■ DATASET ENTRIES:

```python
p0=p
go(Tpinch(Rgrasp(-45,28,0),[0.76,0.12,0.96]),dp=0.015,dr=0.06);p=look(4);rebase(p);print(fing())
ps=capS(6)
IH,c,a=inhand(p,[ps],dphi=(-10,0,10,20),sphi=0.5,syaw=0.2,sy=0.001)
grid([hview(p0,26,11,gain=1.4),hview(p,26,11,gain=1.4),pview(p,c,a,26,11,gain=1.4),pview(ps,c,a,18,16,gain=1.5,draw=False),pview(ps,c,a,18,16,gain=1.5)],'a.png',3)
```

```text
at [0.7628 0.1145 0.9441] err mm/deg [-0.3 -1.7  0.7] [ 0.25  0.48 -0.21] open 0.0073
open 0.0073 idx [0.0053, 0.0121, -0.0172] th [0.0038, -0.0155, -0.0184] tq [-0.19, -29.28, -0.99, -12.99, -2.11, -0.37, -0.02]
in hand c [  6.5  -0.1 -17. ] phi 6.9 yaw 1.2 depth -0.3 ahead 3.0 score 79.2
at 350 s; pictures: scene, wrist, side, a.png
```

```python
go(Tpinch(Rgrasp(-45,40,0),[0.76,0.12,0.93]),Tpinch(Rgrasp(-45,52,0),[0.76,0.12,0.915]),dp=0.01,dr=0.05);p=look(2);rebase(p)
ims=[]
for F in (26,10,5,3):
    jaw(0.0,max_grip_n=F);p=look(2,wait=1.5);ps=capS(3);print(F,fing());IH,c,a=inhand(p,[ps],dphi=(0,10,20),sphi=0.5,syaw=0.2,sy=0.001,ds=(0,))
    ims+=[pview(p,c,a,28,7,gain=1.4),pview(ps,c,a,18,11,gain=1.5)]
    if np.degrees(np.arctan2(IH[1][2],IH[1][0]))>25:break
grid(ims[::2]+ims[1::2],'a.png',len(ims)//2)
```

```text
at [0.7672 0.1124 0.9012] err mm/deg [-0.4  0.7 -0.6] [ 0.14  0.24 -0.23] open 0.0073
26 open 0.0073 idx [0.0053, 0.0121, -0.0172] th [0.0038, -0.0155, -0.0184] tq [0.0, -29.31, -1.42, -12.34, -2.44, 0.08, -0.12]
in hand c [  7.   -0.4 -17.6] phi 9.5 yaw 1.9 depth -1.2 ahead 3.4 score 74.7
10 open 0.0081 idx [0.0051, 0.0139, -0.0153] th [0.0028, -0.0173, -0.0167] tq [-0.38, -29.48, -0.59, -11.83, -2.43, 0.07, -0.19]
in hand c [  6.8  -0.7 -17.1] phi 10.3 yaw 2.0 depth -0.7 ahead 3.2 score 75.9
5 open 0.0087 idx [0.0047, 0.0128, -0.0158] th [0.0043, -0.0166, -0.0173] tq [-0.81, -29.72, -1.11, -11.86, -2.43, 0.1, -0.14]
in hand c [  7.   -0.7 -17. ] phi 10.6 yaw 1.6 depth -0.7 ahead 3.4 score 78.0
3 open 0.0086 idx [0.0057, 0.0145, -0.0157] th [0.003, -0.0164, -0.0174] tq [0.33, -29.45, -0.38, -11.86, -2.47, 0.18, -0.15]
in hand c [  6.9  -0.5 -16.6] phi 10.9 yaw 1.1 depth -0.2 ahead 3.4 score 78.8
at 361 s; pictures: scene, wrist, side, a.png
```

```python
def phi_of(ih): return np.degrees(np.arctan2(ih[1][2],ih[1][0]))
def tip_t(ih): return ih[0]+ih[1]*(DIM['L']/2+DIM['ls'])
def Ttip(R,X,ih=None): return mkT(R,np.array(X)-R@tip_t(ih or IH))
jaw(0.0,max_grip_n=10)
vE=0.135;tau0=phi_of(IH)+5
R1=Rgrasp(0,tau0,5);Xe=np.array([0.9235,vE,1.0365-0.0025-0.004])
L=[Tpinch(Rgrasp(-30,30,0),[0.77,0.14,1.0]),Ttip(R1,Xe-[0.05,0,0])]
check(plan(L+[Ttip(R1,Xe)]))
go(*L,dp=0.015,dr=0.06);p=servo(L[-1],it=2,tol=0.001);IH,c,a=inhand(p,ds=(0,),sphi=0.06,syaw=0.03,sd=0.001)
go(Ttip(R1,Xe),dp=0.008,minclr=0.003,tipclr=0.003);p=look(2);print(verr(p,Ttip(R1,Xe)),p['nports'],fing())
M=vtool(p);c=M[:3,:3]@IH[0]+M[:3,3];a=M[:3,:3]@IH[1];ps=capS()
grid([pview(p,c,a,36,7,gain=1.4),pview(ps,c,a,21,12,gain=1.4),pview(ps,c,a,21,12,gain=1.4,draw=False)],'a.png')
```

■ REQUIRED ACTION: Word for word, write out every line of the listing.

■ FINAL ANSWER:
```python
p0=p
go(Tpinch(Rgrasp(-45,28,0),[0.76,0.12,0.96]),dp=0.015,dr=0.06);p=look(4);rebase(p);print(fing())
ps=capS(6)
IH,c,a=inhand(p,[ps],dphi=(-10,0,10,20),sphi=0.5,syaw=0.2,sy=0.001)
grid([hview(p0,26,11,gain=1.4),hview(p,26,11,gain=1.4),pview(p,c,a,26,11,gain=1.4),pview(ps,c,a,18,16,gain=1.5,draw=False),pview(ps,c,a,18,16,gain=1.5)],'a.png',3)
```

```text
at [0.7628 0.1145 0.9441] err mm/deg [-0.3 -1.7  0.7] [ 0.25  0.48 -0.21] open 0.0073
open 0.0073 idx [0.0053, 0.0121, -0.0172] th [0.0038, -0.0155, -0.0184] tq [-0.19, -29.28, -0.99, -12.99, -2.11, -0.37, -0.02]
in hand c [  6.5  -0.1 -17. ] phi 6.9 yaw 1.2 depth -0.3 ahead 3.0 score 79.2
at 350 s; pictures: scene, wrist, side, a.png
```

```python
go(Tpinch(Rgrasp(-45,40,0),[0.76,0.12,0.93]),Tpinch(Rgrasp(-45,52,0),[0.76,0.12,0.915]),dp=0.01,dr=0.05);p=look(2);rebase(p)
ims=[]
for F in (26,10,5,3):
    jaw(0.0,max_grip_n=F);p=look(2,wait=1.5);ps=capS(3);print(F,fing());IH,c,a=inhand(p,[ps],dphi=(0,10,20),sphi=0.5,syaw=0.2,sy=0.001,ds=(0,))
    ims+=[pview(p,c,a,28,7,gain=1.4),pview(ps,c,a,18,11,gain=1.5)]
    if np.degrees(np.arctan2(IH[1][2],IH[1][0]))>25:break
grid(ims[::2]+ims[1::2],'a.png',len(ims)//2)
```

```text
at [0.7672 0.1124 0.9012] err mm/deg [-0.4  0.7 -0.6] [ 0.14  0.24 -0.23] open 0.0073
26 open 0.0073 idx [0.0053, 0.0121, -0.0172] th [0.0038, -0.0155, -0.0184] tq [0.0, -29.31, -1.42, -12.34, -2.44, 0.08, -0.12]
in hand c [  7.   -0.4 -17.6] phi 9.5 yaw 1.9 depth -1.2 ahead 3.4 score 74.7
10 open 0.0081 idx [0.0051, 0.0139, -0.0153] th [0.0028, -0.0173, -0.0167] tq [-0.38, -29.48, -0.59, -11.83, -2.43, 0.07, -0.19]
in hand c [  6.8  -0.7 -17.1] phi 10.3 yaw 2.0 depth -0.7 ahead 3.2 score 75.9
5 open 0.0087 idx [0.0047, 0.0128, -0.0158] th [0.0043, -0.0166, -0.0173] tq [-0.81, -29.72, -1.11, -11.86, -2.43, 0.1, -0.14]
in hand c [  7.   -0.7 -17. ] phi 10.6 yaw 1.6 depth -0.7 ahead 3.4 score 78.0
3 open 0.0086 idx [0.0057, 0.0145, -0.0157] th [0.003, -0.0164, -0.0174] tq [0.33, -29.45, -0.38, -11.86, -2.47, 0.18, -0.15]
in hand c [  6.9  -0.5 -16.6] phi 10.9 yaw 1.1 depth -0.2 ahead 3.4 score 78.8
at 361 s; pictures: scene, wrist, side, a.png
```

```python
def phi_of(ih): return np.degrees(np.arctan2(ih[1][2],ih[1][0]))
def tip_t(ih): return ih[0]+ih[1]*(DIM['L']/2+DIM['ls'])
def Ttip(R,X,ih=None): return mkT(R,np.array(X)-R@tip_t(ih or IH))
jaw(0.0,max_grip_n=10)
vE=0.135;tau0=phi_of(IH)+5
R1=Rgrasp(0,tau0,5);Xe=np.array([0.9235,vE,1.0365-0.0025-0.004])
L=[Tpinch(Rgrasp(-30,30,0),[0.77,0.14,1.0]),Ttip(R1,Xe-[0.05,0,0])]
check(plan(L+[Ttip(R1,Xe)]))
go(*L,dp=0.015,dr=0.06);p=servo(L[-1],it=2,tol=0.001);IH,c,a=inhand(p,ds=(0,),sphi=0.06,syaw=0.03,sd=0.001)
go(Ttip(R1,Xe),dp=0.008,minclr=0.003,tipclr=0.003);p=look(2);print(verr(p,Ttip(R1,Xe)),p['nports'],fing())
M=vtool(p);c=M[:3,:3]@IH[0]+M[:3,3];a=M[:3,:3]@IH[1];ps=capS()
grid([pview(p,c,a,36,7,gain=1.4),pview(ps,c,a,21,12,gain=1.4),pview(ps,c,a,21,12,gain=1.4,draw=False)],'a.png')
```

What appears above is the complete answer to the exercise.